Marcos Zanatta
O promotor substituto de Marialva (17 km de Maringá), Denilson Soares de Almeida, ofereceu denuncia contra quatro acusados de colocar fogo na sede de ‘‘O Jornal de Marialva’’. O incêndio resultou em queimaduras de primeiro e segundo graus no jornalista César Augusto de Lima, 53 anos.

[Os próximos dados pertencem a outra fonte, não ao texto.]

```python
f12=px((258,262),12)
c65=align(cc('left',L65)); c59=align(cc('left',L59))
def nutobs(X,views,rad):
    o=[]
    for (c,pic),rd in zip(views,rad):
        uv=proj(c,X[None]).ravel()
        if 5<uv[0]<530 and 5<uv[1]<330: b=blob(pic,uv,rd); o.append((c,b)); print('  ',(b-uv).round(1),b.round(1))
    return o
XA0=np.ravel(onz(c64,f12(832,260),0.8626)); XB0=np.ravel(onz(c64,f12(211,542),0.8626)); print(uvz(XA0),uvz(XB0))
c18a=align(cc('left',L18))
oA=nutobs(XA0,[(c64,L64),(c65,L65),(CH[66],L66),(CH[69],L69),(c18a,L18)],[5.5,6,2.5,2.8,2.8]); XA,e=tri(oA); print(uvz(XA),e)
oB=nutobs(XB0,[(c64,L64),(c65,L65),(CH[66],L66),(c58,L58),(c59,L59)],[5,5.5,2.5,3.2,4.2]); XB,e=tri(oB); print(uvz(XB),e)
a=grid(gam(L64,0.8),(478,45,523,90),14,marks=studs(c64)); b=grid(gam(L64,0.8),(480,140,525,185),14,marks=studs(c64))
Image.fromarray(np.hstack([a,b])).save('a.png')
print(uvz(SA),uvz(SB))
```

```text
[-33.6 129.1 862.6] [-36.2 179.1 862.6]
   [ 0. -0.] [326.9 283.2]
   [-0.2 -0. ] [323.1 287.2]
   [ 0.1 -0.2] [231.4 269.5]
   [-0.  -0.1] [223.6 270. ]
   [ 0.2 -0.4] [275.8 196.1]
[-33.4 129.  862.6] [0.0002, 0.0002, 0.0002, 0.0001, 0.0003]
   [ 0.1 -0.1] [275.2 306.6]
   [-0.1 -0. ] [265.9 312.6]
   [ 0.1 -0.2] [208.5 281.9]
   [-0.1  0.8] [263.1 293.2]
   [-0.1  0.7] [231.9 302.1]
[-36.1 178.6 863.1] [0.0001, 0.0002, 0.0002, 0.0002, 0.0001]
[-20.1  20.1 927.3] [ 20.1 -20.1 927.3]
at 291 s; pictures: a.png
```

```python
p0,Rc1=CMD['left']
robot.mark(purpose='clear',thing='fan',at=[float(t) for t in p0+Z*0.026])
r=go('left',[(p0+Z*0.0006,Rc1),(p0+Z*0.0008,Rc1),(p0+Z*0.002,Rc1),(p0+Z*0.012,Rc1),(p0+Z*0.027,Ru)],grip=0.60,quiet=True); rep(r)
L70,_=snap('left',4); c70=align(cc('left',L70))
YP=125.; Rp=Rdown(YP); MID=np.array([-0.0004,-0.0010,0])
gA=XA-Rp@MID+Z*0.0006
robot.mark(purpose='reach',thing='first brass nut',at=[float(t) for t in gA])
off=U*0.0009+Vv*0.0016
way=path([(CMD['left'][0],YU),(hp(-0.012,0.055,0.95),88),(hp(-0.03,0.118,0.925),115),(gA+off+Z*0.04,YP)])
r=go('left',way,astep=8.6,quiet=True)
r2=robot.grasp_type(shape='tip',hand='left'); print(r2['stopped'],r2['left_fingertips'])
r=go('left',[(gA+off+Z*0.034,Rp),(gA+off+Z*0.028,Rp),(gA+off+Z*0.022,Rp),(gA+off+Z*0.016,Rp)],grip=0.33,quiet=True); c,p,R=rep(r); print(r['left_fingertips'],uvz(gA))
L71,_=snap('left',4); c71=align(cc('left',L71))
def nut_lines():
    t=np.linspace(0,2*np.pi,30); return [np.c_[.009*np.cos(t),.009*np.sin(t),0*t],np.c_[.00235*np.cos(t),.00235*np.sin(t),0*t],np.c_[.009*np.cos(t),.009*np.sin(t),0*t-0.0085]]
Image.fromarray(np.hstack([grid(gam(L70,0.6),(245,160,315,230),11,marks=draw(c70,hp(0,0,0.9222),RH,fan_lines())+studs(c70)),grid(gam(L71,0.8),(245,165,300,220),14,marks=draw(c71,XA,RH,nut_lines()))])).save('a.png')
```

Foram denunciados Ademilto Roberto Prado, 23 anos, Genival Elias da Silva, 23 anos - ambos já foram presos e confessaram o crime -, Simão Domingos de Souza, acusado de ter contratado os dois, e o vereador João Gonçalves Medeiros (PTB), acusado de ser o mandante do crime.
‘‘Não quer dizer que existam provas contro todos, apenas indício de participação’’, explicou ontem o promotor à Folha. Segundo ele, o juiz tem prazo de cinco dias para acatar ou não a denúncia. O vereador João Medeiros disse ontem que não tem conhecimento da decisão do Ministério Público e que não tem nada a ver com o crime contra o jornalista Lima.
Ele acrescentou que já foi vereador três vezes, vice-prefeito, é cristão e que é contra qualquer atitude violenta que possa prejudicar sua imagem de empresário e pai de família. ‘‘Estão jogando esse crime para cima de mim porque sou pobre, mas estou acionando o secretário de Segurança (Manoel Candido Martins) para me precaver’’, informou Medeiros.
O crime contra o jornalista aconteceu na madrugada do dia 13 de dezembro. Dois homens jogaram combustível na sede do jornal, no centro da cidade, e colocaram fogo. Lima dormia em um quarto nos fundos e teve queimadura nos dois pés, braços, mãos, costas e parte do rosto. No dia 24 a Polícia Civil de Sarandi prendeu Prado e Silva, que confessaram ter recebido R$ 200 cada para colocar fogo no jornal a mando de Simão de Souza, que está foragido.
O jornalista disse ontem à Folha que está com 80% do corpo recuperado e precisa ainda de mais 45 dias de fisioterapia para voltar ao normal. Ele pretende fazer enxerto de pele na mão direita e em um dos pés, para começar a andar de muletas.